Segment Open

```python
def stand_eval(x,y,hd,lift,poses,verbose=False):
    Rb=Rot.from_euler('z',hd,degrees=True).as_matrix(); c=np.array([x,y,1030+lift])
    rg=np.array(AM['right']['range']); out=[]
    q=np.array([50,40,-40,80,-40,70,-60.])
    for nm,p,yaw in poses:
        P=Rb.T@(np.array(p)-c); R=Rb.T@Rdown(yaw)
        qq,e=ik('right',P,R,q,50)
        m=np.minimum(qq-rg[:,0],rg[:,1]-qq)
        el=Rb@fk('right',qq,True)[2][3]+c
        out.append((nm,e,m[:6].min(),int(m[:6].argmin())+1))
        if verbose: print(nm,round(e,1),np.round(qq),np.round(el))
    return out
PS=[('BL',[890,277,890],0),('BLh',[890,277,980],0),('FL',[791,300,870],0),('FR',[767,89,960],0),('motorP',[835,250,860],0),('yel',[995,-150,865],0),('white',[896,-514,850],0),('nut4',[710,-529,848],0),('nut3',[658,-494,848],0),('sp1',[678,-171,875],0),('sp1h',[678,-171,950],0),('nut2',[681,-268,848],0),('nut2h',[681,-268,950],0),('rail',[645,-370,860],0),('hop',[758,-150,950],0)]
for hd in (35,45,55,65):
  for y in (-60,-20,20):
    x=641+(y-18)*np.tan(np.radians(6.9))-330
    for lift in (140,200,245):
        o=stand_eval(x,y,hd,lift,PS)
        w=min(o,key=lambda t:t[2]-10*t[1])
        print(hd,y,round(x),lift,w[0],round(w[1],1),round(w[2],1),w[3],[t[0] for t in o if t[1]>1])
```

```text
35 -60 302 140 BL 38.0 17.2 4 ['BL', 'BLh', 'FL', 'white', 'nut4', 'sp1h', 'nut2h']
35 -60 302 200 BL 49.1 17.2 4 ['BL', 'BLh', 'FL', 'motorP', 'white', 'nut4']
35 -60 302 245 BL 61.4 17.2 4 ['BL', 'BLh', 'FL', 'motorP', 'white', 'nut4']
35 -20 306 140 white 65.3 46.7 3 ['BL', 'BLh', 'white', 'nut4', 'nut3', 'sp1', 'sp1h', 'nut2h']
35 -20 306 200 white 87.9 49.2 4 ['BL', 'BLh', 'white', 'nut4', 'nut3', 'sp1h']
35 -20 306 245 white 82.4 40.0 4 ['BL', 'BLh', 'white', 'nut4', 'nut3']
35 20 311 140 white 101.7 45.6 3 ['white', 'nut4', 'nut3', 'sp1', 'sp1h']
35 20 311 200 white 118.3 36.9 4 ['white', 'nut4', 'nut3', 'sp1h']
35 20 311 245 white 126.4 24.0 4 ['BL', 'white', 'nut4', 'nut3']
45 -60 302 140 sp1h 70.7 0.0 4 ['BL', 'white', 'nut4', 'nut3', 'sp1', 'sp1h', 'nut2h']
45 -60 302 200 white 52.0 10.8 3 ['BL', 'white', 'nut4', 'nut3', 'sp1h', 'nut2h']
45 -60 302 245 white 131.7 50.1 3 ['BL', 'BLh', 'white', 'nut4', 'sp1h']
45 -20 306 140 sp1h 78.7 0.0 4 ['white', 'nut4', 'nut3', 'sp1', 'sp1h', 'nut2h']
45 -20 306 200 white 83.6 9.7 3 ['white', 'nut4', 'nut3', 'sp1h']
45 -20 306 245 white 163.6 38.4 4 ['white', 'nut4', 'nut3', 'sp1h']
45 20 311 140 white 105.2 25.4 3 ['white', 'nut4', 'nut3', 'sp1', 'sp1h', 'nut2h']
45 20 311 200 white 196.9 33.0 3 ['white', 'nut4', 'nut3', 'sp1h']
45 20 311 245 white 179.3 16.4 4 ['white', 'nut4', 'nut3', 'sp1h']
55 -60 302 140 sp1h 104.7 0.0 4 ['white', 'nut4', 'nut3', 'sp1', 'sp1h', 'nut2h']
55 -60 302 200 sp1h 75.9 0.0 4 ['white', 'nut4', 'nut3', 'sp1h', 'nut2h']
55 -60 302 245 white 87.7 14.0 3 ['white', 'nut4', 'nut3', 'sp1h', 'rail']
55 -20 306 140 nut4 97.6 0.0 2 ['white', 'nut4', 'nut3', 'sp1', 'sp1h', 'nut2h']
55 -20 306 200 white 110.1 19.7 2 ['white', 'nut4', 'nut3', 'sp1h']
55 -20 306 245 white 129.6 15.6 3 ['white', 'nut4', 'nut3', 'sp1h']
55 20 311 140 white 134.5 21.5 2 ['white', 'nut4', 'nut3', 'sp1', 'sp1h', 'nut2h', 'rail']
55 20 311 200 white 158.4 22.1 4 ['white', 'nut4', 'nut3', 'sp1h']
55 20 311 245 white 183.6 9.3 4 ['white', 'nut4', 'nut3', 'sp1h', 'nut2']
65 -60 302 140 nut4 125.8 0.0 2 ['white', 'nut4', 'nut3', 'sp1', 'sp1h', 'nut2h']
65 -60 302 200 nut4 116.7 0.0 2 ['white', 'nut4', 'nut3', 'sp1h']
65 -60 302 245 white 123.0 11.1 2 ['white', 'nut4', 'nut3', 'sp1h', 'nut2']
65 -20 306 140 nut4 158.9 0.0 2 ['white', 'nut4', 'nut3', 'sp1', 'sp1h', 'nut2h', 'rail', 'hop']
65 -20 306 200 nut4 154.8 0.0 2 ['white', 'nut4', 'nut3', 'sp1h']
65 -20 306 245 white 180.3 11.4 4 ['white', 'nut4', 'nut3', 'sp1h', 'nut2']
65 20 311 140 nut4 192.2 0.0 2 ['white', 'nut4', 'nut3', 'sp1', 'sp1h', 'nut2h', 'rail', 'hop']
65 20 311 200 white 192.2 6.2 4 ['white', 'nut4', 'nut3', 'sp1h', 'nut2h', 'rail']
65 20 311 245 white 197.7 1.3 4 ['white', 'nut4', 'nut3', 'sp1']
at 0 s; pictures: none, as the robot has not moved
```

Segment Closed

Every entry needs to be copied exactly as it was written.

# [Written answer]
```python
def stand_eval(x,y,hd,lift,poses,verbose=False):
    Rb=Rot.from_euler('z',hd,degrees=True).as_matrix(); c=np.array([x,y,1030+lift])
    rg=np.array(AM['right']['range']); out=[]
    q=np.array([50,40,-40,80,-40,70,-60.])
    for nm,p,yaw in poses:
        P=Rb.T@(np.array(p)-c); R=Rb.T@Rdown(yaw)
        qq,e=ik('right',P,R,q,50)
        m=np.minimum(qq-rg[:,0],rg[:,1]-qq)
        el=Rb@fk('right',qq,True)[2][3]+c
        out.append((nm,e,m[:6].min(),int(m[:6].argmin())+1))
        if verbose: print(nm,round(e,1),np.round(qq),np.round(el))
    return out
PS=[('BL',[890,277,890],0),('BLh',[890,277,980],0),('FL',[791,300,870],0),('FR',[767,89,960],0),('motorP',[835,250,860],0),('yel',[995,-150,865],0),('white',[896,-514,850],0),('nut4',[710,-529,848],0),('nut3',[658,-494,848],0),('sp1',[678,-171,875],0),('sp1h',[678,-171,950],0),('nut2',[681,-268,848],0),('nut2h',[681,-268,950],0),('rail',[645,-370,860],0),('hop',[758,-150,950],0)]
for hd in (35,45,55,65):
  for y in (-60,-20,20):
    x=641+(y-18)*np.tan(np.radians(6.9))-330
    for lift in (140,200,245):
        o=stand_eval(x,y,hd,lift,PS)
        w=min(o,key=lambda t:t[2]-10*t[1])
        print(hd,y,round(x),lift,w[0],round(w[1],1),round(w[2],1),w[3],[t[0] for t in o if t[1]>1])
```

```text
35 -60 302 140 BL 38.0 17.2 4 ['BL', 'BLh', 'FL', 'white', 'nut4', 'sp1h', 'nut2h']
35 -60 302 200 BL 49.1 17.2 4 ['BL', 'BLh', 'FL', 'motorP', 'white', 'nut4']
35 -60 302 245 BL 61.4 17.2 4 ['BL', 'BLh', 'FL', 'motorP', 'white', 'nut4']
35 -20 306 140 white 65.3 46.7 3 ['BL', 'BLh', 'white', 'nut4', 'nut3', 'sp1', 'sp1h', 'nut2h']
35 -20 306 200 white 87.9 49.2 4 ['BL', 'BLh', 'white', 'nut4', 'nut3', 'sp1h']
35 -20 306 245 white 82.4 40.0 4 ['BL', 'BLh', 'white', 'nut4', 'nut3']
35 20 311 140 white 101.7 45.6 3 ['white', 'nut4', 'nut3', 'sp1', 'sp1h']
35 20 311 200 white 118.3 36.9 4 ['white', 'nut4', 'nut3', 'sp1h']
35 20 311 245 white 126.4 24.0 4 ['BL', 'white', 'nut4', 'nut3']
45 -60 302 140 sp1h 70.7 0.0 4 ['BL', 'white', 'nut4', 'nut3', 'sp1', 'sp1h', 'nut2h']
45 -60 302 200 white 52.0 10.8 3 ['BL', 'white', 'nut4', 'nut3', 'sp1h', 'nut2h']
45 -60 302 245 white 131.7 50.1 3 ['BL', 'BLh', 'white', 'nut4', 'sp1h']
45 -20 306 140 sp1h 78.7 0.0 4 ['white', 'nut4', 'nut3', 'sp1', 'sp1h', 'nut2h']
45 -20 306 200 white 83.6 9.7 3 ['white', 'nut4', 'nut3', 'sp1h']
45 -20 306 245 white 163.6 38.4 4 ['white', 'nut4', 'nut3', 'sp1h']
45 20 311 140 white 105.2 25.4 3 ['white', 'nut4', 'nut3', 'sp1', 'sp1h', 'nut2h']
45 20 311 200 white 196.9 33.0 3 ['white', 'nut4', 'nut3', 'sp1h']
45 20 311 245 white 179.3 16.4 4 ['white', 'nut4', 'nut3', 'sp1h']
55 -60 302 140 sp1h 104.7 0.0 4 ['white', 'nut4', 'nut3', 'sp1', 'sp1h', 'nut2h']
55 -60 302 200 sp1h 75.9 0.0 4 ['white', 'nut4', 'nut3', 'sp1h', 'nut2h']
55 -60 302 245 white 87.7 14.0 3 ['white', 'nut4', 'nut3', 'sp1h', 'rail']
55 -20 306 140 nut4 97.6 0.0 2 ['white', 'nut4', 'nut3', 'sp1', 'sp1h', 'nut2h']
55 -20 306 200 white 110.1 19.7 2 ['white', 'nut4', 'nut3', 'sp1h']
55 -20 306 245 white 129.6 15.6 3 ['white', 'nut4', 'nut3', 'sp1h']
55 20 311 140 white 134.5 21.5 2 ['white', 'nut4', 'nut3', 'sp1', 'sp1h', 'nut2h', 'rail']
55 20 311 200 white 158.4 22.1 4 ['white', 'nut4', 'nut3', 'sp1h']
55 20 311 245 white 183.6 9.3 4 ['white', 'nut4', 'nut3', 'sp1h', 'nut2']
65 -60 302 140 nut4 125.8 0.0 2 ['white', 'nut4', 'nut3', 'sp1', 'sp1h', 'nut2h']
65 -60 302 200 nut4 116.7 0.0 2 ['white', 'nut4', 'nut3', 'sp1h']
65 -60 302 245 white 123.0 11.1 2 ['white', 'nut4', 'nut3', 'sp1h', 'nut2']
65 -20 306 140 nut4 158.9 0.0 2 ['white', 'nut4', 'nut3', 'sp1', 'sp1h', 'nut2h', 'rail', 'hop']
65 -20 306 200 nut4 154.8 0.0 2 ['white', 'nut4', 'nut3', 'sp1h']
65 -20 306 245 white 180.3 11.4 4 ['white', 'nut4', 'nut3', 'sp1h', 'nut2']
65 20 311 140 nut4 192.2 0.0 2 ['white', 'nut4', 'nut3', 'sp1', 'sp1h', 'nut2h', 'rail', 'hop']
65 20 311 200 white 192.2 6.2 4 ['white', 'nut4', 'nut3', 'sp1h', 'nut2h', 'rail']
65 20 311 245 white 197.7 1.3 4 ['white', 'nut4', 'nut3', 'sp1']
at 0 s; pictures: none, as the robot has not moved
```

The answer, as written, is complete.